THE PRODUCT POOL IS $336,600. RELAY RAIL'S OPERATING UNIT INCOME IS $900,000
WHILE ITS AVERAGE UNIT INCOME IS A LOSS OF $100,000. THE SUM OF ALL OPERATING
UNITS' "OPERATING UNIT INCOME" IS $6,800,000 AND THE SUM OF ALL OPERATING UNITS'
IMPROVEMENT OVER THE SUM OF THEIR "AVERAGE UNIT INCOMES" IS $1,900,000. PRODUCT
MANAGER SMITH HAS A TARGET AWARD OF $20,000 AND THE SUM OF ALL TARGET AWARDS
ALLOCATED TO RELAY RAIL IS $120,000. TWENTY-FIVE PERCENT (25%) OF SMITH'S TARGET
AWARD IS ALLOCATED TO THE GENERAL POOL, TEN PERCENT (10%) IS ALLOCATED TO
MIDWEST AND SIXTY-FIVE PERCENT (65%) IS ALLOCATED TO RELAY RAIL. IT HAS BEEN
DETERMINED THAT FIFTY PERCENT (50%) OF IMPROVEMENT FOR REDUCTION OF LOSSES SHALL
BE COUNTED. THE PORTION OF SMITH'S INDIVIDUAL INCENTIVE AWARD ATTRIBUTABLE TO
RELAY RAIL IS CALCULATED AS FOLLOWS:

(a)      Determine Allocation Between Product Operating Income Subpool and
 Product Improvement Subpool:

         1.       $6,800,000  +   $ 1,900,000    =    $8,700,000

         2.       $6,800,000  /   $  8,700,000   =    78.16%

         3.       $1,900,000  /   $  8,700,000   =    21.84%

         4.       $  336,600    x    78.16%      =    $263,087
                                           ("Product Operating Income Subpool")

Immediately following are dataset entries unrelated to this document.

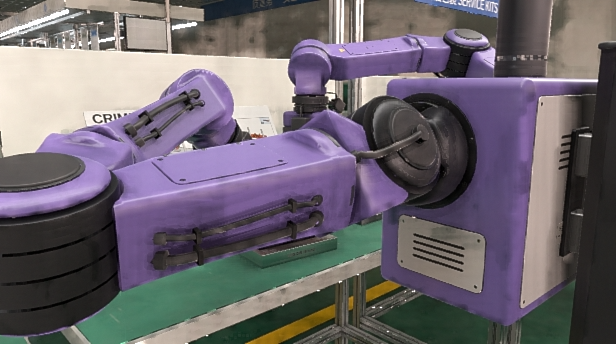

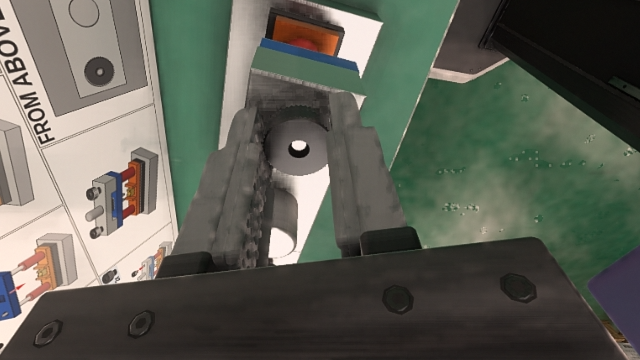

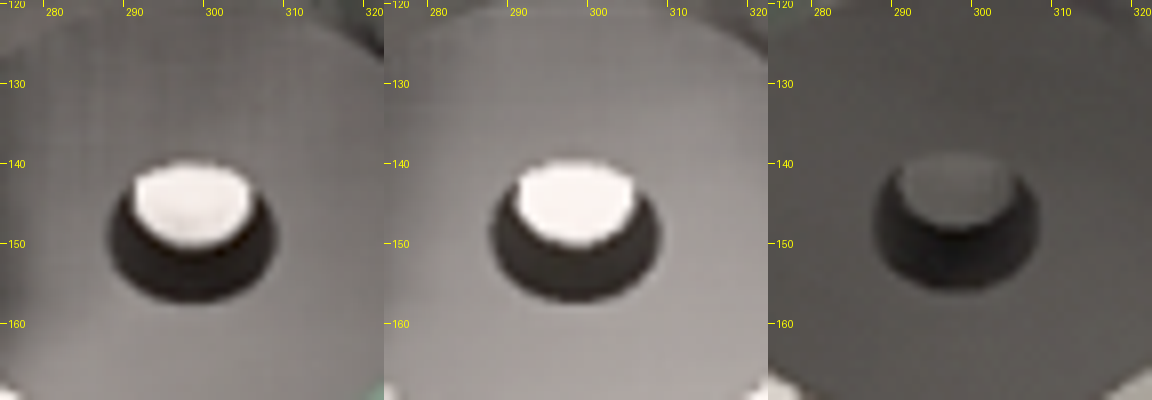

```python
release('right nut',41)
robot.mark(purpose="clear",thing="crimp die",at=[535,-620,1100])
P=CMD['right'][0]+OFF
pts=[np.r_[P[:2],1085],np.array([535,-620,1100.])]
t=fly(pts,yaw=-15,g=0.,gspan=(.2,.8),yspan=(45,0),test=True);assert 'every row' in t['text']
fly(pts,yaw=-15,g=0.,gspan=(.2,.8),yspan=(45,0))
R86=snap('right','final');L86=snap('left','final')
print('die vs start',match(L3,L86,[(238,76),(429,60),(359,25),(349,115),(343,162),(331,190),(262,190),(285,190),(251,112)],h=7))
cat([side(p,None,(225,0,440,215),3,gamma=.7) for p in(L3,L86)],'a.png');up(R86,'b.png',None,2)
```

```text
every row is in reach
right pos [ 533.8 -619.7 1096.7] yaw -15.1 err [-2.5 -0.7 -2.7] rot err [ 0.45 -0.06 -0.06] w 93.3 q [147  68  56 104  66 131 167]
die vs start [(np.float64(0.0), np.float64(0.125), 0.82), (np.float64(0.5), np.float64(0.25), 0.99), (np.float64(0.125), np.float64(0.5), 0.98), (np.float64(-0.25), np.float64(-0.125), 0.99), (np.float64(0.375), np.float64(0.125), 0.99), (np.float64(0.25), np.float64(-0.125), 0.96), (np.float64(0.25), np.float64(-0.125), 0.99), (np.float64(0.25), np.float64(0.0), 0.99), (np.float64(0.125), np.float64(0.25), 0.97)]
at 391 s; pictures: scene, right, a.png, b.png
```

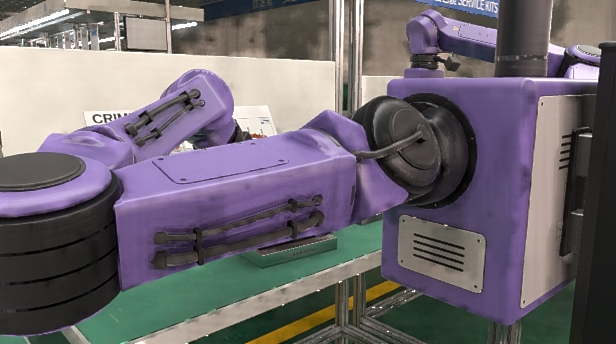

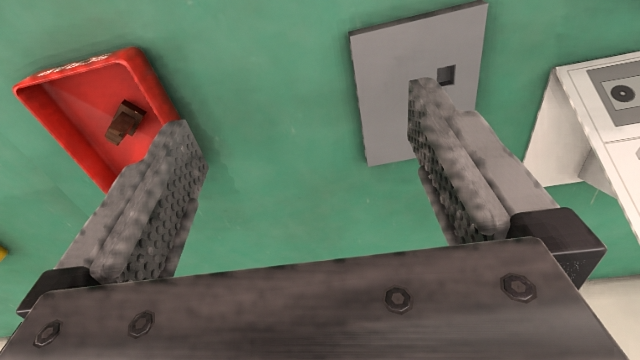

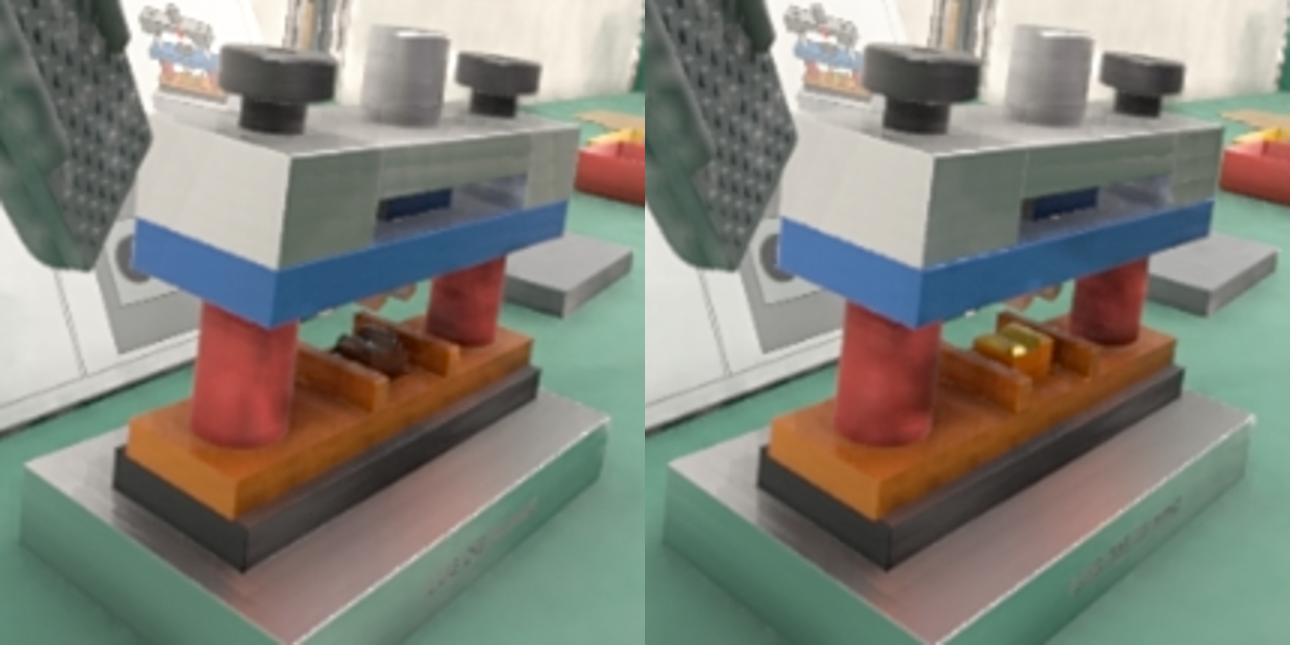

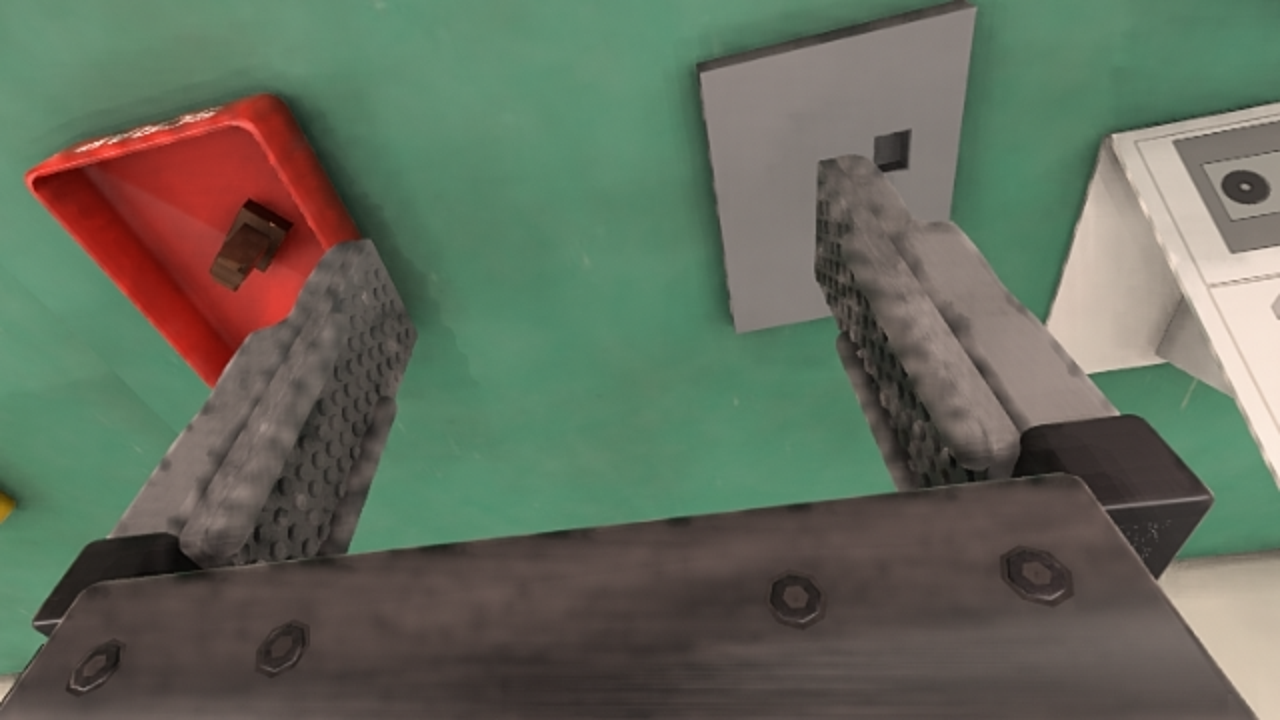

         5.       $  336,600    x     21.84%     =    $  73,513
                                                ("Product Improvement Subpool")

(b)      Determine Relay Rail's share of Product Operating Income Subpool and
           Product Improvement Subpool:

         1.       $   900,000
                  ---------------   x     $263,087    =     $34,820
                  $6,800,000                    (Relay Rail's Share of Product
                                                 Operating Income Subpool)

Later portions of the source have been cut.